Si potrebbe ipotizzare la presenza di qualche edificio di culto o di carattere pubblico nel settore meridionale della città antica all’interno della cinta muraria, in prossimità della porta urbica.
Solo il proseguimento delle indagini, potrà dare una risposta ai numerosi interrogativi posti da questo insediamento siculo, i cui dati di scavo sembrano fissare la piena fioritura nel VI sec. a.C.
Resta inesplorato, infatti, l’impianto urbano, le aree sacre, ancora ignoto il nome, anche se qualcuno, con il conforto della numismatica, ha voluto identificarlo con l’antica città indigena di Piakos.

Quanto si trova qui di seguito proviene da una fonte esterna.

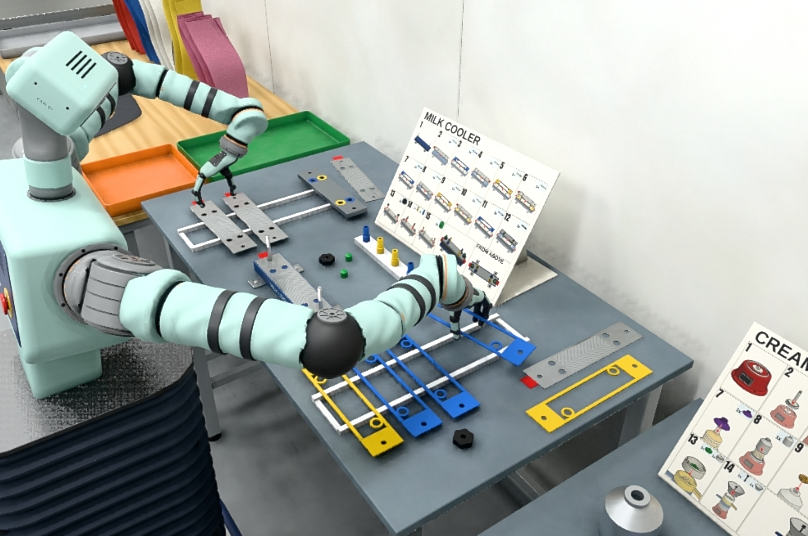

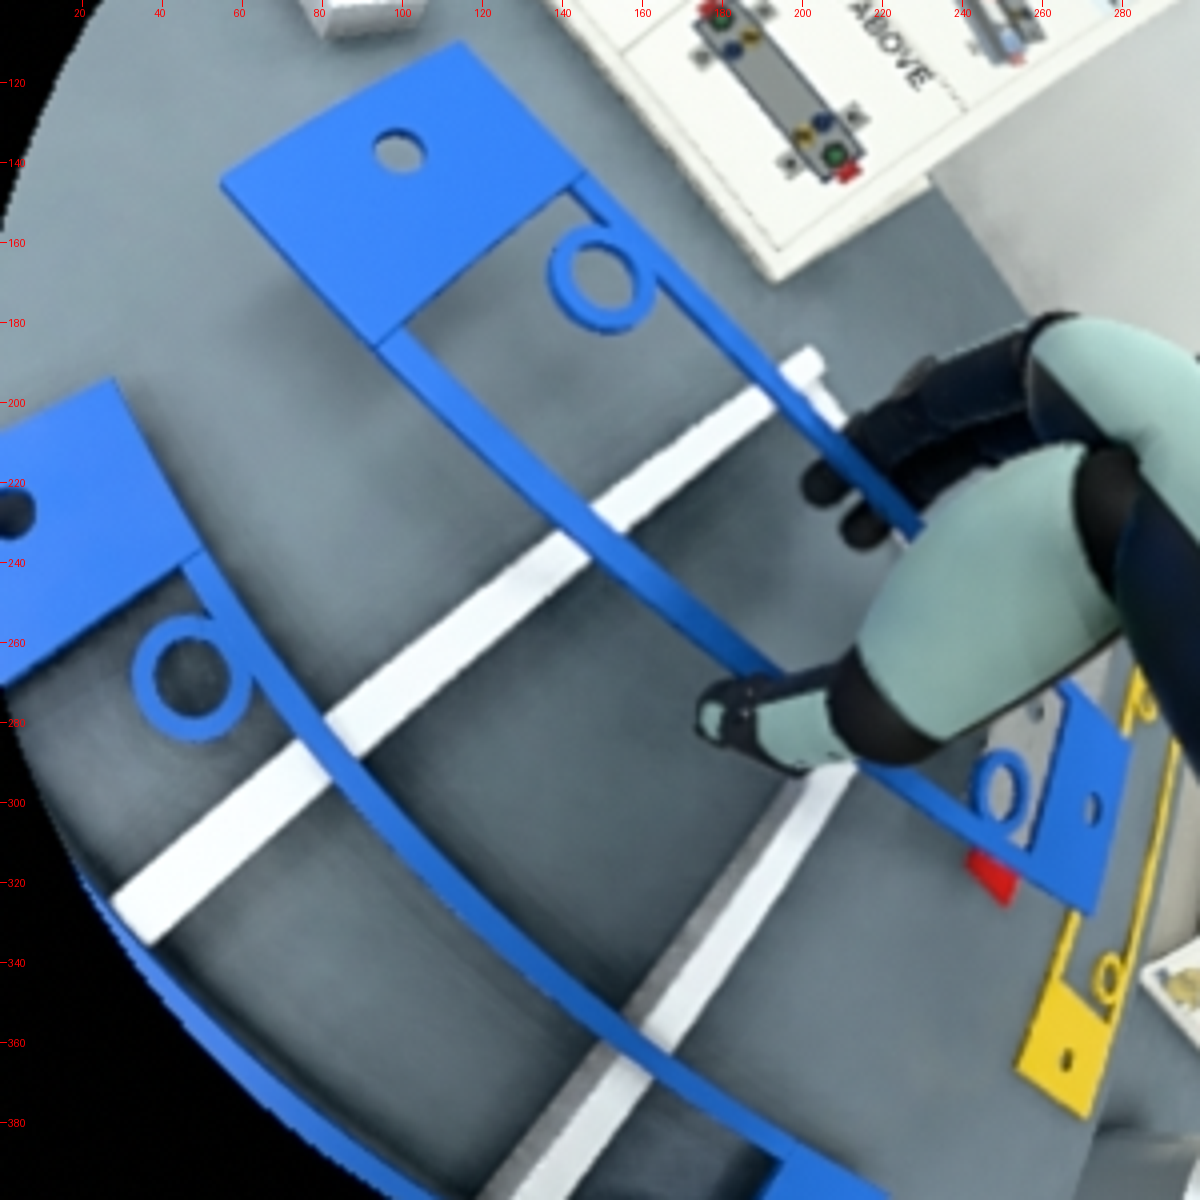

Ancora da precisare, infine, i rapporti con la città greca di Adranon, l’insediamento nato nel 400 a.C., per volontà, secondo Diodoro Siculo, di Dionigi il Vecchio, a pochi chilometri di distanza, su un’altura sovrastante il corso del Simeto.
L’operazione che porta alla nascita di Adranon, il cui sito si trova nell’abitato dell’odierna Adrano, è certamente di grande valenza strategica e segna il rafforzamento dell’egemonia siracusana nella zona. Tra gli scopi primari il controllo della corso del Simeto e quello della città sicula di Centuripe.
Il sito prescelto fu quello in cui sorgeva da tempo il santuario di una tra le più potenti divinità sicule, Adranos.